Lady Tsunade shook her head. "We had assumed he had, until we found out he was your father. Even when I had found that, I still didn't believe it; but now that I know you well, I believe it more, but still less. When you're a normal girl, I see only your mother, aside from your skin and face, but when I watch you fight -although, you still look a great deal like your mother, as strong and stubborn as she was- I see only your father. Occasionally I worry about what would happen if you ever decided to turn against the village, but then I remind myself of the girl I know you really are: an extremely powerful kunoichi with a wonderful knowledge, not of good and bad -that's all based on perspective-, but of right and wrong. Kakashi and I are very proud of that." As she finished, I could tell she meant it. I smiled at them then gave them each a big hug.

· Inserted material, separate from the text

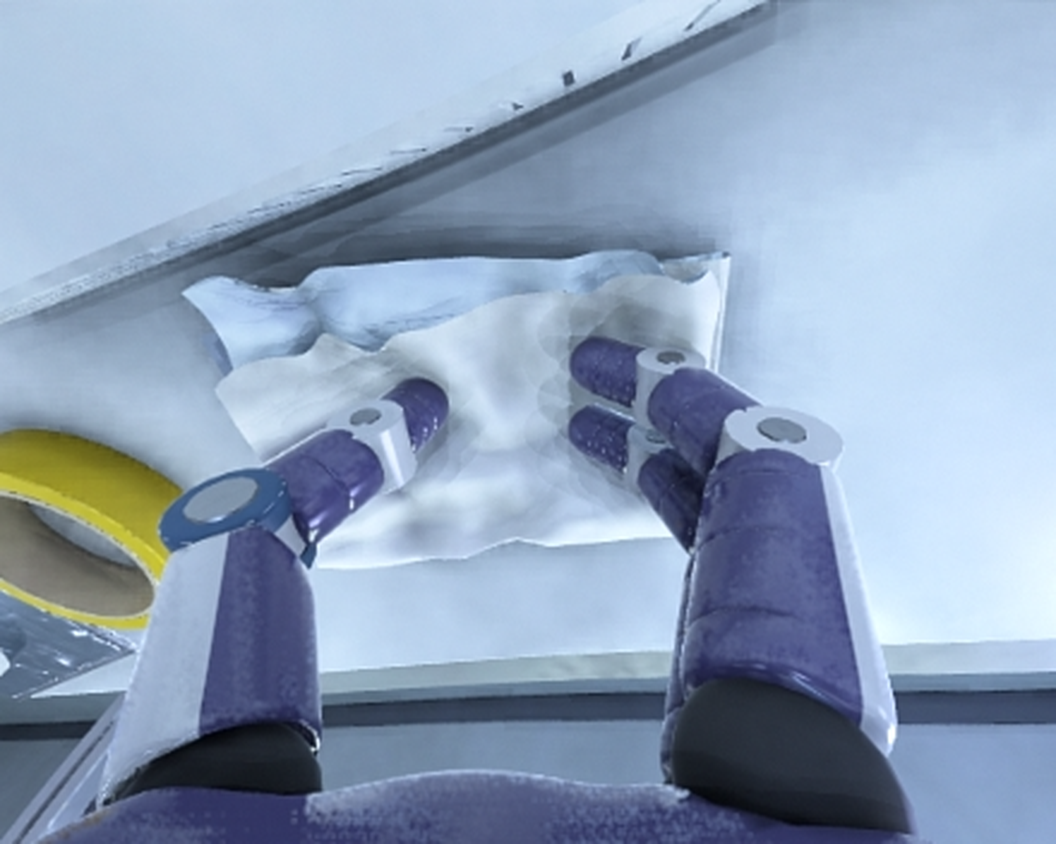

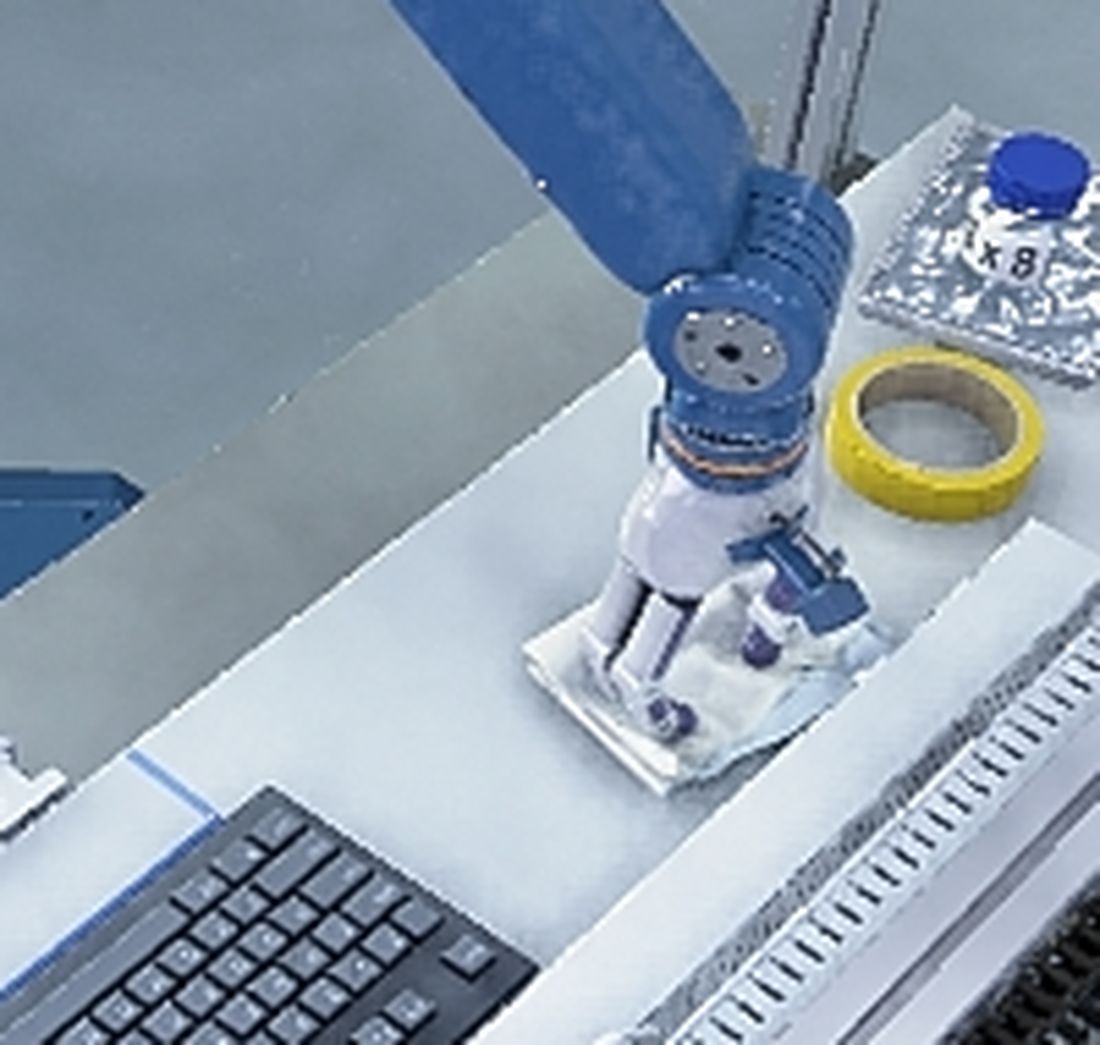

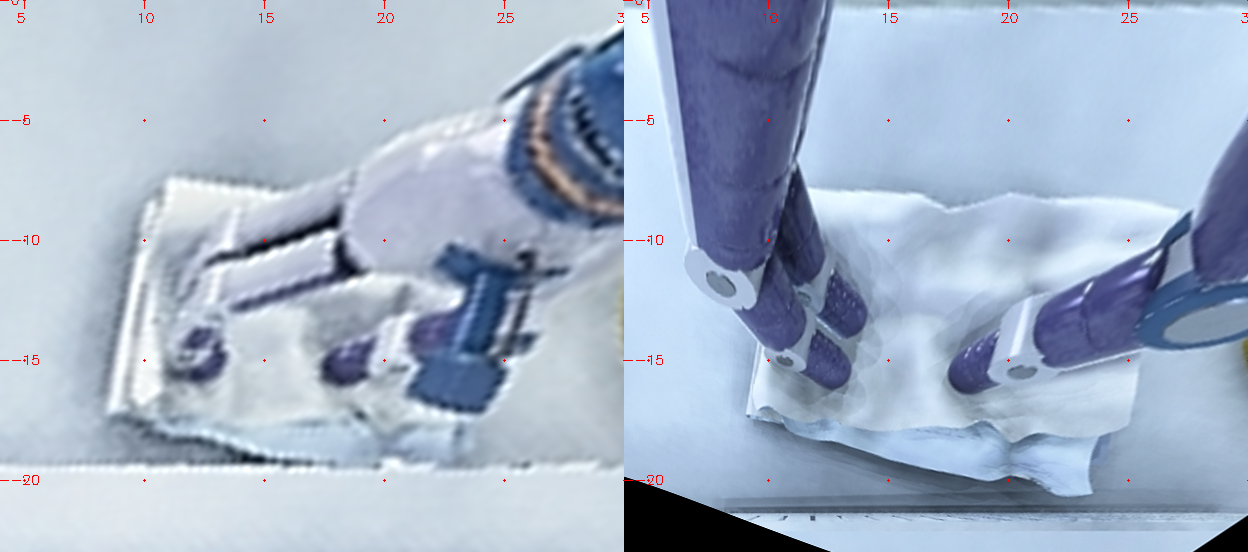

"I'm really glad you guys feel that way. When Kakashi told me about how people thought of my clan, I was scared that everyone would shun me, that's why I work so hard at letting people know that, even though my biological family are the Uchiha, the Leaf village itself is my family, and until it's the wrong thing, I'll fight with every ounce of my being for it." I said looking across the valley. "I don't care what my clan has done in the past, that has no control over what I do; I'll do whatever I want with my life; forget the stupid 'family curse'." I said making little quotes and a serious face. "I only wish things had been different, that way, I could have known my mother and father, and lived around people who all loved each other." I said as I looked across the water at the statue of my father. "But that's life, and you can't change it, so I'll just have to make the best out of what I have, and one of those things is Kakashi; as unfit as you are to be a father," I said laughing with him, "you've still done well."

After a few minutes of the three of us laughing and recalling funny moments over the past seven years, I asked if we could go across the lake. "Why?" Tsunade asked.

"I don't really know." But we walked across the water anyway. When we reached my father's statue, I jumped onto the shoulder, but didn't go any further. I simply sat down, legs hanging off the stone armor and called out to them from there -they hadn't seemed to want to even touch his statue. "Now I've can say I've sat on my father's shoulders, just like every other kid!" I laughed a little at the thought, then just sat and admired the view of the valley from this direction too.

After a minute or two in silence, I stood and walked farther up the shoulder to touch Madara's face. "Even though I know you've done really bad things that were also really wrong, I still want you to know I love you Father, and I always will." I leaned forward and placed a small peck on the cheek of the statue, the same as I would have if it would have been my real father. Then I turned around and saw Kakashi watching me with a thoughtful face and a smile, while Tsuande looked at me with a confused yet accepting look.

Once we were on our way back to the village, Kakashi asked, "What was that all about, back there?"

"Well, I doubt I'll ever get to meet him, especially on good terms, so I figured, I'd let the statue know how I really felt; you know, just to get the feeling out; like screaming into a pillow when your upset, except that was a happy/sad feeling, not an angry one." I tried to explain it to him.

"Was that the only reason you wanted to see it?" Lady Tsunade asked.

"Well, to tell the truth, I did have another reason." I said catching their attention. "While I was talking, I passed chakra mixed with my thoughts and feelings into the stone; I don't think it will do anything, but I guess I was hoping that if he ever passed by, he'd get to know how I felt, even though he won't know who the feelings are coming from -I made sure not to allow my personal self to be known."

"That's a fine theory, but a very advanced one. I'd be interested to see if it works." Said Tsunade, with a laugh.

"We'll have to test it sometime." I said laughing with her, while praying that it did work.